Technology Overview

DNA identification has become one of the most important application tools in forensic science. The deconvolution of mixed DNA profiles contributed by multiple people has been one of the most challenging tasks facing these scientists. There is a need for an efficient and accurate method to resolve a sample mixture of DNA into the genotype of each individual whose DNA is contained within the mixture. Drs. T. Wang and J. Douglas Birdwell and their team have developed number of methods to retrieve specific DNA for multiple DNA profiles.

The DNA Forensics Analysis portfolio describes various mechanisms and processes that relate to DNA identification. The portfolio is comprised of four related technology areas:

Least Square Deconvolution–resolving mixtures of multiple DNA samples into discrete profiles for specific individual(s) in the mixture

The deconvolution of mixed DNA profiles contributed by multiple people has been one of the most challenging tasks facing these scientists. There is a need for an efficient and accurate method to resolve a sample mixture of DNA into the genotype of each individual whose DNA is contained within the mixture. Drs. T. Wang and J. Douglas Birdwell have developed a method that uses quantitative allele peak data derived from a sample containing the DNA of more than one contributor to resolve the best-fit genotype profile of each contributor. The resolution is based on finding the least square fit of the mass ration coefficients at each locus to come closest to the quantitative allele peak data. The top-ranked DNA profiles can be used to check against the profile of a suspect or be used to search for a matching profile in a DNA database.

Benefits:
• Better quality of fit at each locus (other methods to resolve DNA mixture samples perform a simultaneous fit across DNA loci which compromises the quality of fit)
• The method uses direct calculation of the best-fit genotype combination without iteration.
• The method is more efficient, simple, and comprehensive compared with other approaches.

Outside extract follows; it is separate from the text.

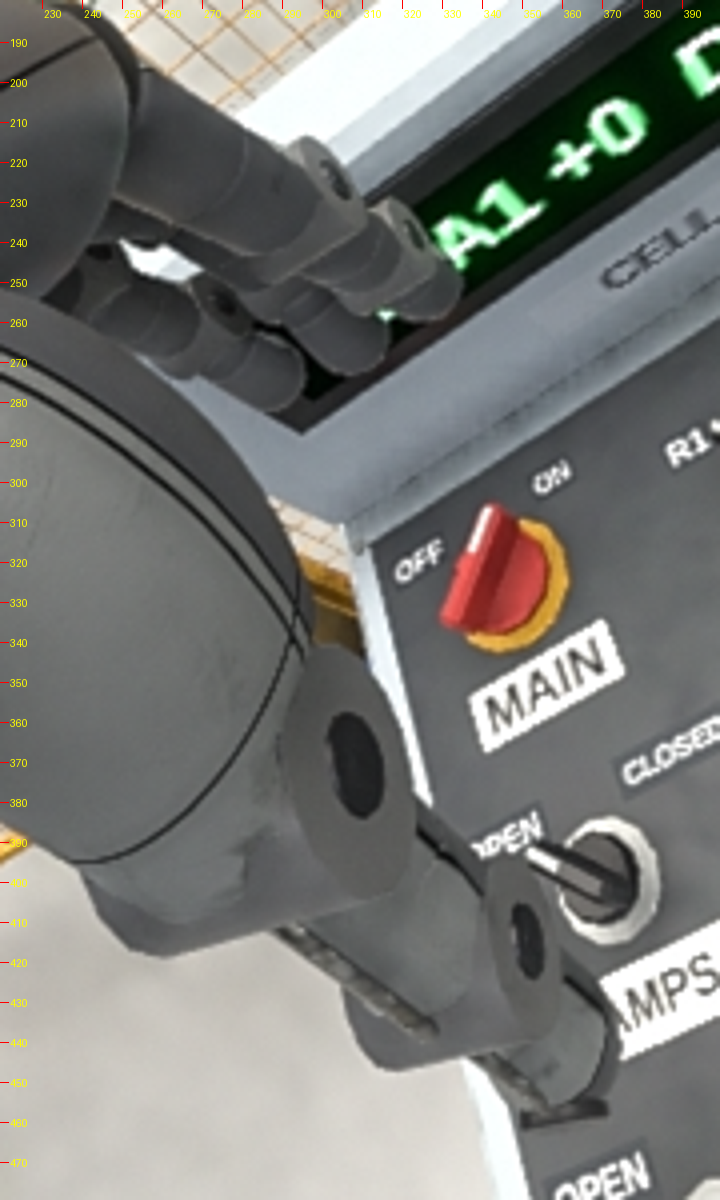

Expert System Software–processes to assist experts in “calling” an allele as being one of the key alleles used in identification, where the system can then reevaluate a DNA sample based on an expert’s “call”

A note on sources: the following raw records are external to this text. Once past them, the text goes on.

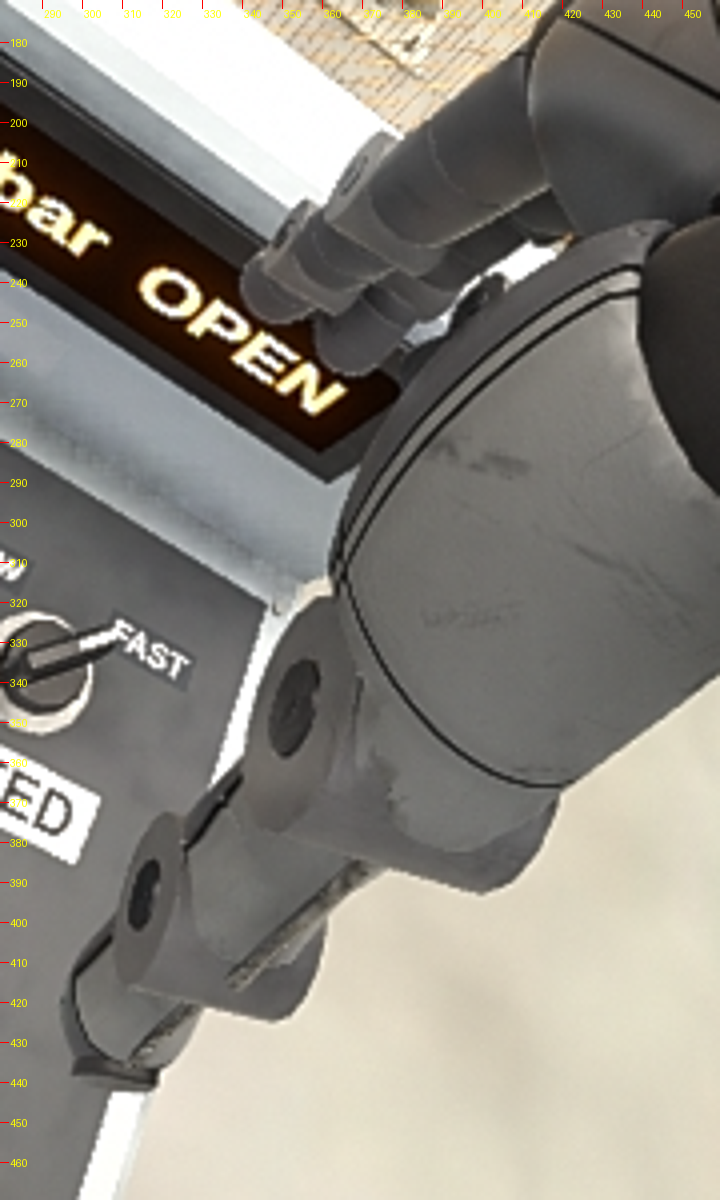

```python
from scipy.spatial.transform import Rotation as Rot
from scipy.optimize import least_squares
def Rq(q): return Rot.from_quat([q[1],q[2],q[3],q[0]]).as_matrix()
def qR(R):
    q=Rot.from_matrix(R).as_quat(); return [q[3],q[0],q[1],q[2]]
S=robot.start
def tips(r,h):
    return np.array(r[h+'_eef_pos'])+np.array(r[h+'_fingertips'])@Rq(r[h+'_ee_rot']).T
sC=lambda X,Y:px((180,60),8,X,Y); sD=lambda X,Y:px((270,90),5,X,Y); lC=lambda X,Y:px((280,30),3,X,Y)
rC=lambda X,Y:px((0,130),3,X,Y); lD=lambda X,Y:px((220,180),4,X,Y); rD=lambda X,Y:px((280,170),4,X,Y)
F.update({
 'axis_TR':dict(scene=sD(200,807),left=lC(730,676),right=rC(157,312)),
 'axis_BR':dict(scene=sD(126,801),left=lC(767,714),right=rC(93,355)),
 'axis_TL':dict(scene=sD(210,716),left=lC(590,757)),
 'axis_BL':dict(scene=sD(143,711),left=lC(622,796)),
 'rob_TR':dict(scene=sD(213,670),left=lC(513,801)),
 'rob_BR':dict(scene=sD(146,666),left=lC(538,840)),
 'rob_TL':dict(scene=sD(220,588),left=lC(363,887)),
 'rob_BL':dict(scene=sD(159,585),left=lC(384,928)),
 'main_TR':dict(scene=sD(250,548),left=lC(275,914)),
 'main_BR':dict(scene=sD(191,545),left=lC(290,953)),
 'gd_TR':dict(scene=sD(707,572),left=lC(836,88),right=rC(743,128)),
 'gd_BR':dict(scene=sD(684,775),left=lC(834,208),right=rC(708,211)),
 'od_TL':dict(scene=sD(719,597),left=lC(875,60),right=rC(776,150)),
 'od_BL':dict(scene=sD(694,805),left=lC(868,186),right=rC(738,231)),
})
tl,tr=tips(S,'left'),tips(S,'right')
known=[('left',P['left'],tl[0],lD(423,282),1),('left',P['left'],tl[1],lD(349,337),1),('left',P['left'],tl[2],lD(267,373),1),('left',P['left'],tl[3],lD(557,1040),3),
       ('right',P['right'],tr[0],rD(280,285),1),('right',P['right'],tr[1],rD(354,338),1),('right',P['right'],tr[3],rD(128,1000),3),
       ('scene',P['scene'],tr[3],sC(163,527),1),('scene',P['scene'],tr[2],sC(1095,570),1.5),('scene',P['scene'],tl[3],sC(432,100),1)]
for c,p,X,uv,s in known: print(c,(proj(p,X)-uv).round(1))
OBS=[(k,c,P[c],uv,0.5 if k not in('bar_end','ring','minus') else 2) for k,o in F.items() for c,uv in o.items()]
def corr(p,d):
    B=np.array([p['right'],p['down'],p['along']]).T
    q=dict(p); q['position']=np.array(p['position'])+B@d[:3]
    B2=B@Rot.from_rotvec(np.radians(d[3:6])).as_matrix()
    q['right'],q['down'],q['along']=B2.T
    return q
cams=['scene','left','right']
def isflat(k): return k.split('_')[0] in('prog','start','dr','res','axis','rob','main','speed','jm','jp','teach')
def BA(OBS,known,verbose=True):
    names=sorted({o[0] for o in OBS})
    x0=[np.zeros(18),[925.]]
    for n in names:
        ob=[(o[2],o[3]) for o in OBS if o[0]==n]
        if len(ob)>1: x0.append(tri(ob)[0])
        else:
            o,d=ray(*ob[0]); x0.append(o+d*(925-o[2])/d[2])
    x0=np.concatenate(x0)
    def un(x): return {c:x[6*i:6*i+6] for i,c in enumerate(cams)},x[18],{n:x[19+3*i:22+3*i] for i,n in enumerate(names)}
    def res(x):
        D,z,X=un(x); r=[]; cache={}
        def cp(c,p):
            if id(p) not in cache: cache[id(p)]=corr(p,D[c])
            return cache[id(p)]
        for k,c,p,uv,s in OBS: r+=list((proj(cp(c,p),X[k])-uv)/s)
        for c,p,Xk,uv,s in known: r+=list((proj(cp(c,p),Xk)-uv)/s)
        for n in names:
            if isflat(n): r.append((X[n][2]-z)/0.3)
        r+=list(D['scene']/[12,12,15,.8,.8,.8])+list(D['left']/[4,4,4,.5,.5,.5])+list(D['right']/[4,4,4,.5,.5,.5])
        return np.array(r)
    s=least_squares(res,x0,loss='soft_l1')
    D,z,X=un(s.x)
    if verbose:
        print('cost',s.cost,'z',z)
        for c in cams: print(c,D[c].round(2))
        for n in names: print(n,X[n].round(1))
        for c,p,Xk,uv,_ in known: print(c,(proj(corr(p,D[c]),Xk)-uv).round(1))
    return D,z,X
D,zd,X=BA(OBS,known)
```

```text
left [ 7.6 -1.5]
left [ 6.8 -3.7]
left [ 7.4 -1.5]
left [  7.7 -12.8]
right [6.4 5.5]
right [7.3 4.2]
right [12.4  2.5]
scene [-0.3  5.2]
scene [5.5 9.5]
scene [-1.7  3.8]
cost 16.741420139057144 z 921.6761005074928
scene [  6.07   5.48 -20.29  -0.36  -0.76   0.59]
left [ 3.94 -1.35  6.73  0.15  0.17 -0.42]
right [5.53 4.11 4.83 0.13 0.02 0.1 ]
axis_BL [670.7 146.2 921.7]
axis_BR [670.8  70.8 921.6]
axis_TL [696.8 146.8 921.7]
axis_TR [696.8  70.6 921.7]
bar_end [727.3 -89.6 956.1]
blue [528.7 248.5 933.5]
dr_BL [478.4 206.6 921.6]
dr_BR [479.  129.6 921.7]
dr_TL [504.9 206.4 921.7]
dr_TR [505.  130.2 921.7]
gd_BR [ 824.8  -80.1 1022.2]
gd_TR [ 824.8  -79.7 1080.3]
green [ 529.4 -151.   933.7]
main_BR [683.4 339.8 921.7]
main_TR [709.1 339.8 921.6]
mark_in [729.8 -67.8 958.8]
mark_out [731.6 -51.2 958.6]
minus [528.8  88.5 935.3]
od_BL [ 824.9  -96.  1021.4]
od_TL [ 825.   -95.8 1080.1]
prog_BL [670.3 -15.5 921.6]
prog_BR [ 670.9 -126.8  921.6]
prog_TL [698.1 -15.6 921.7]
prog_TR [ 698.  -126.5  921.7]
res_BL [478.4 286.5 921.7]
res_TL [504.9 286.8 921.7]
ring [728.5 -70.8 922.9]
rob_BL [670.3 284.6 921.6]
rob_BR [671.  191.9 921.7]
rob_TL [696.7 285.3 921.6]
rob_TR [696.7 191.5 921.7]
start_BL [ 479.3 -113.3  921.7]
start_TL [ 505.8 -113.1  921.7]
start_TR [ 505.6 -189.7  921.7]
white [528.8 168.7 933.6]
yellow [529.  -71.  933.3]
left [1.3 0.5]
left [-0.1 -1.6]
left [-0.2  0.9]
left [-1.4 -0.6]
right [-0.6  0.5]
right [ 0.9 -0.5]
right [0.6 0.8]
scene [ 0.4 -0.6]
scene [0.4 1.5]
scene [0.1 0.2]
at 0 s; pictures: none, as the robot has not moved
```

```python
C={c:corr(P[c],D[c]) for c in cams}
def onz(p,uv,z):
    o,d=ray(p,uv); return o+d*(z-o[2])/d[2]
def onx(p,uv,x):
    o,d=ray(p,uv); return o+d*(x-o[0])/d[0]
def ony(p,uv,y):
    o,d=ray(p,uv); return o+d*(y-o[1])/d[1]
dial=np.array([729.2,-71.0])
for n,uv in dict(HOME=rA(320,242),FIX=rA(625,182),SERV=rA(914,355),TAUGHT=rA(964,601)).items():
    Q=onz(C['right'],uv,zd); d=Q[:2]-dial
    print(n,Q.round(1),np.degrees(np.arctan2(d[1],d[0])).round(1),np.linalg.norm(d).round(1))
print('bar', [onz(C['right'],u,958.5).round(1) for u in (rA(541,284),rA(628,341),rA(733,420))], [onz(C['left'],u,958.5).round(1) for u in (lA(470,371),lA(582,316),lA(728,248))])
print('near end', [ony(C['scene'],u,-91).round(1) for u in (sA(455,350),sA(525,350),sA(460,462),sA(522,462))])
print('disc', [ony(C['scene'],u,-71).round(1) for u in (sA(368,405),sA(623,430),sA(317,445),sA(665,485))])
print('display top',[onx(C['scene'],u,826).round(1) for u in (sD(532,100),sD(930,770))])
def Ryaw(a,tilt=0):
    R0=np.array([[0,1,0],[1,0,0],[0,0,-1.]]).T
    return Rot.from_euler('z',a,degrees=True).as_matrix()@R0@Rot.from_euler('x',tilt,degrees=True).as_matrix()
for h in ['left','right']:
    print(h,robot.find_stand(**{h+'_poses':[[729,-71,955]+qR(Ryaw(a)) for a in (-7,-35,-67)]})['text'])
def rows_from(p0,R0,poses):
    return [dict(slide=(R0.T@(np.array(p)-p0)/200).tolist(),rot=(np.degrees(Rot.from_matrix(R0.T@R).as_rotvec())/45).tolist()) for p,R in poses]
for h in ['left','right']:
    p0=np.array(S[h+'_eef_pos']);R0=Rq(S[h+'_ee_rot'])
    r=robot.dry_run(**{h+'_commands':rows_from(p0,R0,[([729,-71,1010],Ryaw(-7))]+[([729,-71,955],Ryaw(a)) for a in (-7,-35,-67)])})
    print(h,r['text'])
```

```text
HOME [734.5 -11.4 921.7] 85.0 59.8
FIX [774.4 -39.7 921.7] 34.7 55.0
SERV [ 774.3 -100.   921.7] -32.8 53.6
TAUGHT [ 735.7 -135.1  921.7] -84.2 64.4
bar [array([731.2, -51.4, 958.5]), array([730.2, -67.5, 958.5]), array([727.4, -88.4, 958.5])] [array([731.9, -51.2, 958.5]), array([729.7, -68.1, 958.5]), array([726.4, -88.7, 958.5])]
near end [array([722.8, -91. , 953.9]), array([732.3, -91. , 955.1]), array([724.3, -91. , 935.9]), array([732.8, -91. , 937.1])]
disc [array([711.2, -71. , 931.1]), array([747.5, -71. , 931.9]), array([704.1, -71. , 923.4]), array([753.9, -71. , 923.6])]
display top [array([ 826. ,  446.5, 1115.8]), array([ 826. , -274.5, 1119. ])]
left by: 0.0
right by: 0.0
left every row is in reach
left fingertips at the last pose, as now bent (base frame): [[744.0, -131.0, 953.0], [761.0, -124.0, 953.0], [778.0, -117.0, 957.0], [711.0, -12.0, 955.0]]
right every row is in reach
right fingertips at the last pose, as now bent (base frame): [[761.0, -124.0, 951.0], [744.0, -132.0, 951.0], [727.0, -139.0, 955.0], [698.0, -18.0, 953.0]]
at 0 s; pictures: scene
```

Missing Persons/Kinship–identifying individuals based on DNA samples and DNA samples of known family members

identifying unknown individuals based on DNA of relatives and DNA database search techniques. The methods compare DNA profiles from unknown biological specimens to DNA profiles of more than one family member. These methods support identification of a biological specimen using only DNA profiles obtained from related individuals. The methods comprise comparing test DNA profiles from unknown biological specimens to a family pedigree comprising target DNA profiles obtained from multiple biological specimens of family members. The method then ranks and identifies the test profile of the unknown biological specimen most likely to be the individual sought by the family corresponding to the family pedigree. Another method encompasses construction of a database or directed graph of discovered or known relationships between biological specimens and comparison to a graph representing a family pedigree to identify portions of the database or directed graph that correspond to portions of the family pedigree, in order to rank or identify one or more unknown biological specimens as most likely related to one or more family pedigrees.

Benefits:
• Method suited for applications that involve large numbers of unknown biological specimen
• Method can confirm lineage of an individual using the individual’s pedigree and DNA profiles of an arbitrary number of typed relations
• Method can compare individual(s) and pedigree(s) having associated DNA profiles of possible relatives to identify family members
• Method is capable of identifying or excluding individual(s) as family member(s) of pedigree(s) using only DNA profiles of putative relatives
• Method improves the accuracy, efficiency, and speed of identification of unknown biological
specimens in disaster victim and missing person scenarios.

Peaking Fitting–assisting in initial step of DNA analysis/identification by more efficiently extracting allele peak parameters from raw data

Market Opportunity
The DNA sequencing market is generates over $860M in annual revenue currently, and is projected to grow to a $1.3B market by 2013 at a CAGR of 14.7%. DNA forensics technology is responsible for 10% of the overall DNA sequencing market, stemming primarily from sequencing instrumentation, DNA profiling kits, gene mapping software, and DNA fragment analysis software. Genetic research institutions, biotechnology firms, and law enforcement agencies are all converging on this technology area, ensuring a healthy growth rate for the market sector for years to come.